As noted there have been other commentaries which have argued these points but not introduced new ones.

What is the upshot of all this?   In my view the position is as follows: 

(1)   As the Attorney-General has stated, the JI has clarified and strengthened the “best endeavours” and “good faith” obligations that were already present in the WA and the Protocol.  The JI has added to the obligations of both sides.

(2) the parties have to negotiate and have to use best endeavours and good faith to “get a result”, i.e. a replacement to the backstop, which should not be “replicated” in the replacement arrangements.

(3) The EU cannot filibuster, cannot attempt to negotiate in order to make the backstop permanent, and must recognise the legitimate aims of the UK, viz to leave the Customs Union and the Single Market.  Those are aims of the UK a whole, including Northern Ireland. 

(4) the GFA is fundamental to why there is a backstop in the first place.  Anything that undermines that or that is an agreement which does not have “the consent of the people of Northern Ireland” must therefore be incompatible with the aims of the WA and Protocol in particular.

(5) However, any allegations of a lack of good faith  or a failure to used best endeavours would have to be proved before an international arbitral tribunal set up under the WA,  before the UK could do anything about “suspending” or abrogating the Protocol.   International arbitral tribunals move carefully and any dispute would not be resolved by a quick decision.  It could take months or years.   Moreover,  international arbitral tribunals are (to say the least) slow to find states have failed to exercise “good faith” or failed to use  “best endeavours” in the international law sense. Both the EU and the UK are bound to be strongly advised to take care in negotiations so as not to fall on the wrong side of the line. 

(6)  Therefore,  the JI has strengthened the UK’s hand.  The risk of being caught indefinitely in the backstop may have receded.   But it has probably done so more significantly in political terms than in strictly legal terms.

(7) MP s who are voting on whether to accept the WA should probably look at the political dimension in the light of this analysis of the JI (and the UD) and not just the bald legal analysis.   

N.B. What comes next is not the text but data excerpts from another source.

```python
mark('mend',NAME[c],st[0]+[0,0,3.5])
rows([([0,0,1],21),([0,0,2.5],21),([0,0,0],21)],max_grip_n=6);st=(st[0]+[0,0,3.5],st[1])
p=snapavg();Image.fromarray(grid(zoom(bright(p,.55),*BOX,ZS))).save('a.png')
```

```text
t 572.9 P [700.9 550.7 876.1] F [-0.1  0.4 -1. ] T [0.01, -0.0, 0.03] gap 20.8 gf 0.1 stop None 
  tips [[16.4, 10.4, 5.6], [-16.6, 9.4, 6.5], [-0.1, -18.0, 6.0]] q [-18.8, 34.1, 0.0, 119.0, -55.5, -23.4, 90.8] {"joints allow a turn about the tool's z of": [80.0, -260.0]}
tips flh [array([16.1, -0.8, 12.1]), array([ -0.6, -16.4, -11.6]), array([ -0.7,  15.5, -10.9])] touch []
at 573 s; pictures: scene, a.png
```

In the political dimension, there are two further sources of uncertainty.  First, there is domestic political uncertainty.  We cannot know who will be in government, nor who will conduct future negotiations with the EU.  We cannot know what that government’s aims will be or with what resolve they will conduct those negotiations.   Nor can we judge whether a public, or even a parliamentary, desire to see an end to the whole “Brexit business”  will tend towards public acquiescence, however unsatisfactory  the WA or any future trade deal.  Secondly, there is international political uncertainty.   We cannot foretell who on the EU side will be conducting future negotiations, or what their intentions will be once Britain has placed itself at what many would regard as a severe negotiating disadvantage by accepting the existing WA.    The interpretation of the legal instruments and their effect in certain factual circumstances is difficult enough.  But it is only one element (and perhaps not the most important one) in the overall judgment which MP s will have to make.